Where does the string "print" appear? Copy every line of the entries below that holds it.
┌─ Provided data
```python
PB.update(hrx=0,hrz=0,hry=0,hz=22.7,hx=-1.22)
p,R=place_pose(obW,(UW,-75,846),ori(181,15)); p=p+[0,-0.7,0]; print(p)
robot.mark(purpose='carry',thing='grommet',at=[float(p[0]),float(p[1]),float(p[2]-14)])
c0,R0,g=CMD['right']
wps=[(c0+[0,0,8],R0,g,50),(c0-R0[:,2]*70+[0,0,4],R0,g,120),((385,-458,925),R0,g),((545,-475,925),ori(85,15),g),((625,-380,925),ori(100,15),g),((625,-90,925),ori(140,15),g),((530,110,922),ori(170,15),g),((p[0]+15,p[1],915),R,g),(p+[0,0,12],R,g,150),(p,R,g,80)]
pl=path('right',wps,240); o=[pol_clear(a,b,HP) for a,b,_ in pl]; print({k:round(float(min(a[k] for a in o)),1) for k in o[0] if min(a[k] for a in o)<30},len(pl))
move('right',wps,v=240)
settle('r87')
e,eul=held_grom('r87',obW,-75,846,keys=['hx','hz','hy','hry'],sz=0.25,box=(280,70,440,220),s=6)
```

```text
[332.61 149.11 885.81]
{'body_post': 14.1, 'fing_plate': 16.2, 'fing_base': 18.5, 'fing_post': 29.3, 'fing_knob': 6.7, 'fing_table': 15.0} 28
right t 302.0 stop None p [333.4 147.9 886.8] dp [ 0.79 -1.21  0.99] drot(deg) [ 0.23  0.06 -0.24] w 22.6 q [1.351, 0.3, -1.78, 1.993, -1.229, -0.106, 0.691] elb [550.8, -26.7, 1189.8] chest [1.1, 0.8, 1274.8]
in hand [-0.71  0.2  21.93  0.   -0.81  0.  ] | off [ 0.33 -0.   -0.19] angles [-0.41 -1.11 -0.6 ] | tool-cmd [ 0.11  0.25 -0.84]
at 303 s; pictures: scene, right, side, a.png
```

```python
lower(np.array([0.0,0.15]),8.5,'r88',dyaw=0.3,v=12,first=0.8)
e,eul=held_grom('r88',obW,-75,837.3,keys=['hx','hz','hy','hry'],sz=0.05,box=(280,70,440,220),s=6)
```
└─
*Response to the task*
p,R=place_pose(obW,(UW,-75,846),ori(181,15)); p=p+[0,-0.7,0]; print(p)
pl=path('right',wps,240); o=[pol_clear(a,b,HP) for a,b,_ in pl]; print({k:round(float(min(a[k] for a in o)),1) for k in o[0] if min(a[k] for a in o)<30},len(pl))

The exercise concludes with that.